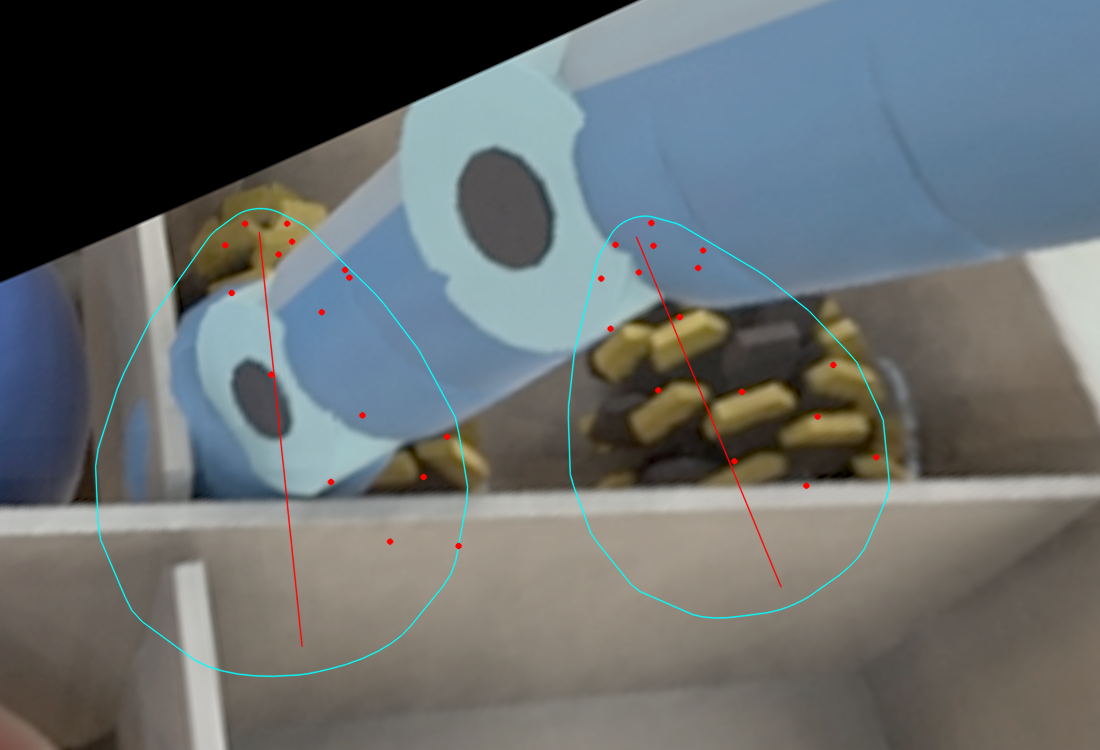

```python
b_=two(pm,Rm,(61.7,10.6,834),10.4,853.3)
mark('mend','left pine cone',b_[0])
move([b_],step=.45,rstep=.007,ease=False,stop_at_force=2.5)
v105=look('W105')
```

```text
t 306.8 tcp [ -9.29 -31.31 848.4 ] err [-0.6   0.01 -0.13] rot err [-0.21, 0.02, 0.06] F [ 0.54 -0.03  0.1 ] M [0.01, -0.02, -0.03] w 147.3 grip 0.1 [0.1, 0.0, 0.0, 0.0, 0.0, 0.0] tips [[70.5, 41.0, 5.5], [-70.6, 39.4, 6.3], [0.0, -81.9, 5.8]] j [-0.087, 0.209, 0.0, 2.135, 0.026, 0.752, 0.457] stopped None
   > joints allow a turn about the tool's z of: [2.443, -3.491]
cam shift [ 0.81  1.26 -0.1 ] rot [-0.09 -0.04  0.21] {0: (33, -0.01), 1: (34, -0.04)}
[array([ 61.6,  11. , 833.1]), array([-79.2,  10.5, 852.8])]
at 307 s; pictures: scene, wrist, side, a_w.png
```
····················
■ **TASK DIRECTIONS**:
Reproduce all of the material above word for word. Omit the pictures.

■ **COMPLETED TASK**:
```python
b_=two(pm,Rm,(61.7,10.6,834),10.4,853.3)
mark('mend','left pine cone',b_[0])
move([b_],step=.45,rstep=.007,ease=False,stop_at_force=2.5)
v105=look('W105')
```

```text
t 306.8 tcp [ -9.29 -31.31 848.4 ] err [-0.6   0.01 -0.13] rot err [-0.21, 0.02, 0.06] F [ 0.54 -0.03  0.1 ] M [0.01, -0.02, -0.03] w 147.3 grip 0.1 [0.1, 0.0, 0.0, 0.0, 0.0, 0.0] tips [[70.5, 41.0, 5.5], [-70.6, 39.4, 6.3], [0.0, -81.9, 5.8]] j [-0.087, 0.209, 0.0, 2.135, 0.026, 0.752, 0.457] stopped None
   > joints allow a turn about the tool's z of: [2.443, -3.491]
cam shift [ 0.81  1.26 -0.1 ] rot [-0.09 -0.04  0.21] {0: (33, -0.01), 1: (34, -0.04)}
[array([ 61.6,  11. , 833.1]), array([-79.2,  10.5, 852.8])]
at 307 s; pictures: scene, wrist, side, a_w.png
```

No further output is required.